Het aantal uren in 2023 met een negatieve stroomprijs is inmiddels opgelopen tot 308, dat is ongeveer 3,5% van de tijd. Naar verwachting komt er in de laatste dagen van het jaar nog wel iets bij. Het is drie keer zo veel als vorig jaar. Is dat gunstig of ongunstig?
Enerzijds is het een indicatie dat het aandeel groene stroom in Nederland flink is toegenomen. Ook kan het betekenen dat de gemiddelde stroomprijs is afgenomen, maar je zou dan ook moeten weten wat de stroomprijs is op de piekmomenten.
Anderzijds is het ook een aanwijzing dat het stroomnet steeds meer in onbalans raakt. Er wordt stroom geproduceerd waar we niks mee kunnen, ook niet als export naar het buitenland. Het kan betekenen dat een deel van de producenten (wind, zon) afziet van productie ('curtailment').
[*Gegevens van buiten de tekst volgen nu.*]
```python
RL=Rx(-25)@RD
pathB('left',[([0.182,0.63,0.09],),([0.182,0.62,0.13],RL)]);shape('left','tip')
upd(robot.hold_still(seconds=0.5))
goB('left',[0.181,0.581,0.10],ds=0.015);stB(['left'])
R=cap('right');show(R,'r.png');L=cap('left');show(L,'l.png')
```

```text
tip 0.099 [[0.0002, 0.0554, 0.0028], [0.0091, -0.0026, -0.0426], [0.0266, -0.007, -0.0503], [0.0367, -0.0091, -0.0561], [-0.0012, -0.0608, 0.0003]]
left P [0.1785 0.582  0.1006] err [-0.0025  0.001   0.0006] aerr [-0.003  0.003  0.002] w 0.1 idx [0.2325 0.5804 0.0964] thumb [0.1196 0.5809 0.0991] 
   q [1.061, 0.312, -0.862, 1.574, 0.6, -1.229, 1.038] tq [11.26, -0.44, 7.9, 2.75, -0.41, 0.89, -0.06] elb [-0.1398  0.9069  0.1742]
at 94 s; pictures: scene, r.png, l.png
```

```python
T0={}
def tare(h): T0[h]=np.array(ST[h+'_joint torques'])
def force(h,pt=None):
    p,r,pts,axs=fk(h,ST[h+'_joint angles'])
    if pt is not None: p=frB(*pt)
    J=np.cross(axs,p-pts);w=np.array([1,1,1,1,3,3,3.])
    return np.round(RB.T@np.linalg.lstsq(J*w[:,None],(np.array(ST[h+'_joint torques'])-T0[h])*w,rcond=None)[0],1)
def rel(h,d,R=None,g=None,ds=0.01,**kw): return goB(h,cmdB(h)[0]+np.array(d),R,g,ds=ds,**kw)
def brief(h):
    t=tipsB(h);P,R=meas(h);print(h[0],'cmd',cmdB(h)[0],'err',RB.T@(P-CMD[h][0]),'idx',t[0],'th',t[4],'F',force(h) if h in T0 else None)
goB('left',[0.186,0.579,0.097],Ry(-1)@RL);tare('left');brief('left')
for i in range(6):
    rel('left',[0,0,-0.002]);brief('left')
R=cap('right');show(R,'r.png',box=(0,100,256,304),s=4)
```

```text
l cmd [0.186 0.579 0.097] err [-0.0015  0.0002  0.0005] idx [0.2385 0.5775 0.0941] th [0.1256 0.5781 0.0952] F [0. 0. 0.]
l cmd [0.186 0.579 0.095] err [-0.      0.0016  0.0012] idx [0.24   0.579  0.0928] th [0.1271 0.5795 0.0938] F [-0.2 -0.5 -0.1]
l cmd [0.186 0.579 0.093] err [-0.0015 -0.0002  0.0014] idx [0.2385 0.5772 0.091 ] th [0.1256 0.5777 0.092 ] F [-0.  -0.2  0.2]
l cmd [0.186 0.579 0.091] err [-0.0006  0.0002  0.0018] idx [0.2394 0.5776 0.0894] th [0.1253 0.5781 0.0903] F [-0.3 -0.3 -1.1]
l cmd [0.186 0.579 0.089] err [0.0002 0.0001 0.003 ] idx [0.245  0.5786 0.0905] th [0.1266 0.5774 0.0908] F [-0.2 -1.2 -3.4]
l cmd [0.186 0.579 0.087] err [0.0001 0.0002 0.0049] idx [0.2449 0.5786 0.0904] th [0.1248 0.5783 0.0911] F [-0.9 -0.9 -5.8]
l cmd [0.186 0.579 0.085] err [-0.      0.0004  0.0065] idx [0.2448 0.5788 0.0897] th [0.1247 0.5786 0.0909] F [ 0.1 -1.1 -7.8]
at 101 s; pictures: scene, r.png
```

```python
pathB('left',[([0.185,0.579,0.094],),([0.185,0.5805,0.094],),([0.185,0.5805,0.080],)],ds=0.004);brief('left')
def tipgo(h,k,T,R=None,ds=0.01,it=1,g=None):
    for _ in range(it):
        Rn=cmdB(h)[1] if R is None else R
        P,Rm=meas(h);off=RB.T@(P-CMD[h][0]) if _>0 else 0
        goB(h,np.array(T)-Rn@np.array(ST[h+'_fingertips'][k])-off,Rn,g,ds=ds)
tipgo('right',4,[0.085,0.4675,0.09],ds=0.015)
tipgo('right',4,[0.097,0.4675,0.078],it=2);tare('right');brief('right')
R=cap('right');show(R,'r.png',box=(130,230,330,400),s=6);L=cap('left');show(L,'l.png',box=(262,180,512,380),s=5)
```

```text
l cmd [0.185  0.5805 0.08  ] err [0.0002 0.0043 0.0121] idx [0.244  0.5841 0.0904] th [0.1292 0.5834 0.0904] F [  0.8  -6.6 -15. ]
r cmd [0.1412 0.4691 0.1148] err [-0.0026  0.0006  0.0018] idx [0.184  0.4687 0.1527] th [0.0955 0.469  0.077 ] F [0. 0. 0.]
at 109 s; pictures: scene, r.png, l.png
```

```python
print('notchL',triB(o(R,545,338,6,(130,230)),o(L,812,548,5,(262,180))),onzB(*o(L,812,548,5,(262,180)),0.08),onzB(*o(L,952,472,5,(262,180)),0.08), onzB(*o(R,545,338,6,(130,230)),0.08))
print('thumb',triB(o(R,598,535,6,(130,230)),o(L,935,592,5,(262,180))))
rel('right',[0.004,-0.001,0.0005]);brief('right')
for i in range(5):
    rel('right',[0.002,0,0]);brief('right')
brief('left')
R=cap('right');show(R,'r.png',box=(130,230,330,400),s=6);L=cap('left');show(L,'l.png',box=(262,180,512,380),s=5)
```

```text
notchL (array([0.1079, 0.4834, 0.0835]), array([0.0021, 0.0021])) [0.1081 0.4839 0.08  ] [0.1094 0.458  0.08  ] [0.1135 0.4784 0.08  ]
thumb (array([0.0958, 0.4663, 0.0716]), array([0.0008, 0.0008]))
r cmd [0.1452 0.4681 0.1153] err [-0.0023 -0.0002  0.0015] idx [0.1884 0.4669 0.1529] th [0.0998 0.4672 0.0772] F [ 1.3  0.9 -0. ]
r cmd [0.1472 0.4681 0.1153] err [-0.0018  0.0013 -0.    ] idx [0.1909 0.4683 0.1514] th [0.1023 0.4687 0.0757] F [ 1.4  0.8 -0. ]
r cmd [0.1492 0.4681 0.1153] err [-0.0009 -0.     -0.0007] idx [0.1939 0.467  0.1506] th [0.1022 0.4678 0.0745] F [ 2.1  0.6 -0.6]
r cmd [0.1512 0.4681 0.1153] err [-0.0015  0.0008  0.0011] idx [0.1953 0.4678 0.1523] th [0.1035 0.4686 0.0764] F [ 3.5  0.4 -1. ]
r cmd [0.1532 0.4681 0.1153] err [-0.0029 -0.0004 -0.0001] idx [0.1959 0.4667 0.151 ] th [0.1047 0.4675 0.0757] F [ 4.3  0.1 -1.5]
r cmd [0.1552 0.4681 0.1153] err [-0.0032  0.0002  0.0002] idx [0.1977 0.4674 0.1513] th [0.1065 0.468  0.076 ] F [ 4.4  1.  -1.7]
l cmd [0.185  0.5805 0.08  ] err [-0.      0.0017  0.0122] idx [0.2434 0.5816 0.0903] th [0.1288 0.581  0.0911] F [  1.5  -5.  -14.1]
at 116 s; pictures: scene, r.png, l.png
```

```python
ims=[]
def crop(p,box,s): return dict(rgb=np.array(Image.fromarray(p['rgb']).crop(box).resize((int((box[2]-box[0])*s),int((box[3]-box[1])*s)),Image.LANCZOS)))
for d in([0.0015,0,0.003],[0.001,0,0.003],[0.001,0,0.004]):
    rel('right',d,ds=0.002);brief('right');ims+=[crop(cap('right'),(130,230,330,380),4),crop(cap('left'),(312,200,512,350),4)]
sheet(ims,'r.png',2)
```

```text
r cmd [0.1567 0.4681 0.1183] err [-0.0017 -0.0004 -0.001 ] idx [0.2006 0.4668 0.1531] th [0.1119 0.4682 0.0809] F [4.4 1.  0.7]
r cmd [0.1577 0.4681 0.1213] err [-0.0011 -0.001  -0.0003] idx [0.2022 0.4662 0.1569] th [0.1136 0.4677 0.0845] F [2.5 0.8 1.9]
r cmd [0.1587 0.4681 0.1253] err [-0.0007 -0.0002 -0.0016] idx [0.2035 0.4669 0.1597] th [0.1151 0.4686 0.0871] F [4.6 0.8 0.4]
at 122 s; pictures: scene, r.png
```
Daarmee wordt de efficientie van windturbines en zonnepanelen minder, en neemt de Engergy Return of Investment (EROI) periode toe.
In de toekomst kan de onbalans deels opgelost worden door grote batterijopslag. Maar ook daarmee neemt de EROI toe; batterijparken produceren immers geen stroom, ze slaan het alleen maar op. Terwijl de winning van de grondstoffen wel weel energie vraagt, en de productie van de batterijen ook. Dat wordt vaak niet meegenomen in de berekening. Ook de grondstoffenvraag van de batterijen (niet alleen voor het stroomnet maar ook voor elektrische auto's) is een zeer groot probleem.
Overigens: 2023 was zonniger dan normaal, en ook relatief winderig. Voor producenten van groene stroom was dat een kadootje.